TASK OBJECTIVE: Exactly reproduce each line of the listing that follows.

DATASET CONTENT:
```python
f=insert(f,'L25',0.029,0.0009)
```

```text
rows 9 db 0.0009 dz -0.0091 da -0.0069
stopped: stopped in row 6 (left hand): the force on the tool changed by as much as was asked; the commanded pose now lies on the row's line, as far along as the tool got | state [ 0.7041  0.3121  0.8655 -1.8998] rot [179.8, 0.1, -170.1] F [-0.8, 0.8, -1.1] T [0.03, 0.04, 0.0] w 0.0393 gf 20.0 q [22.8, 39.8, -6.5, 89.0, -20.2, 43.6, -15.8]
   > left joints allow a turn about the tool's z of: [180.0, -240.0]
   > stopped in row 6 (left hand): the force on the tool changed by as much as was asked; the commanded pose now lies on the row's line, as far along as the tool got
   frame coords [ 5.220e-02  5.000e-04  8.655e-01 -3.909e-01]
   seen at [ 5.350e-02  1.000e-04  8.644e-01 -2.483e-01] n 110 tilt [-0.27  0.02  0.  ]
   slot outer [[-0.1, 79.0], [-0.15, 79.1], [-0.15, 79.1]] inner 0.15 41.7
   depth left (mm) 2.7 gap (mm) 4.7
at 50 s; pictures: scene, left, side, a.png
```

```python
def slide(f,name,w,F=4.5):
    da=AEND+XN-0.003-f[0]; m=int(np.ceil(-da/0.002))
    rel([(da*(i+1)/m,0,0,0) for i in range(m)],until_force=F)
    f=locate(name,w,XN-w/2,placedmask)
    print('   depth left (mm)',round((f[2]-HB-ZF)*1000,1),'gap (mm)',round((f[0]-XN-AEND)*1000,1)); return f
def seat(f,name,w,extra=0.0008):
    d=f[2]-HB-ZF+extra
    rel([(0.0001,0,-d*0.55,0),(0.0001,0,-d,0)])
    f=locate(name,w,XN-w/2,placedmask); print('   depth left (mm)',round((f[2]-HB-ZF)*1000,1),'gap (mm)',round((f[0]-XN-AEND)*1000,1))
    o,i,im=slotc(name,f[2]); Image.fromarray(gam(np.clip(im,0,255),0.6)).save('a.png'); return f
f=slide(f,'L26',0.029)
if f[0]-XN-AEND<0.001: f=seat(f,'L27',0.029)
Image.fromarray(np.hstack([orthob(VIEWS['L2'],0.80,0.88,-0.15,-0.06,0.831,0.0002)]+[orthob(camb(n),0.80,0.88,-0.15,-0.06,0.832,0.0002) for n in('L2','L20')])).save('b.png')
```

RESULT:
```python
f=insert(f,'L25',0.029,0.0009)
```

```text
rows 9 db 0.0009 dz -0.0091 da -0.0069
stopped: stopped in row 6 (left hand): the force on the tool changed by as much as was asked; the commanded pose now lies on the row's line, as far along as the tool got | state [ 0.7041  0.3121  0.8655 -1.8998] rot [179.8, 0.1, -170.1] F [-0.8, 0.8, -1.1] T [0.03, 0.04, 0.0] w 0.0393 gf 20.0 q [22.8, 39.8, -6.5, 89.0, -20.2, 43.6, -15.8]
   > left joints allow a turn about the tool's z of: [180.0, -240.0]
   > stopped in row 6 (left hand): the force on the tool changed by as much as was asked; the commanded pose now lies on the row's line, as far along as the tool got
   frame coords [ 5.220e-02  5.000e-04  8.655e-01 -3.909e-01]
   seen at [ 5.350e-02  1.000e-04  8.644e-01 -2.483e-01] n 110 tilt [-0.27  0.02  0.  ]
   slot outer [[-0.1, 79.0], [-0.15, 79.1], [-0.15, 79.1]] inner 0.15 41.7
   depth left (mm) 2.7 gap (mm) 4.7
at 50 s; pictures: scene, left, side, a.png
```

```python
def slide(f,name,w,F=4.5):
    da=AEND+XN-0.003-f[0]; m=int(np.ceil(-da/0.002))
    rel([(da*(i+1)/m,0,0,0) for i in range(m)],until_force=F)
    f=locate(name,w,XN-w/2,placedmask)
    print('   depth left (mm)',round((f[2]-HB-ZF)*1000,1),'gap (mm)',round((f[0]-XN-AEND)*1000,1)); return f
def seat(f,name,w,extra=0.0008):
    d=f[2]-HB-ZF+extra
    rel([(0.0001,0,-d*0.55,0),(0.0001,0,-d,0)])
    f=locate(name,w,XN-w/2,placedmask); print('   depth left (mm)',round((f[2]-HB-ZF)*1000,1),'gap (mm)',round((f[0]-XN-AEND)*1000,1))
    o,i,im=slotc(name,f[2]); Image.fromarray(gam(np.clip(im,0,255),0.6)).save('a.png'); return f
f=slide(f,'L26',0.029)
if f[0]-XN-AEND<0.001: f=seat(f,'L27',0.029)
Image.fromarray(np.hstack([orthob(VIEWS['L2'],0.80,0.88,-0.15,-0.06,0.831,0.0002)]+[orthob(camb(n),0.80,0.88,-0.15,-0.06,0.832,0.0002) for n in('L2','L20')])).save('b.png')
```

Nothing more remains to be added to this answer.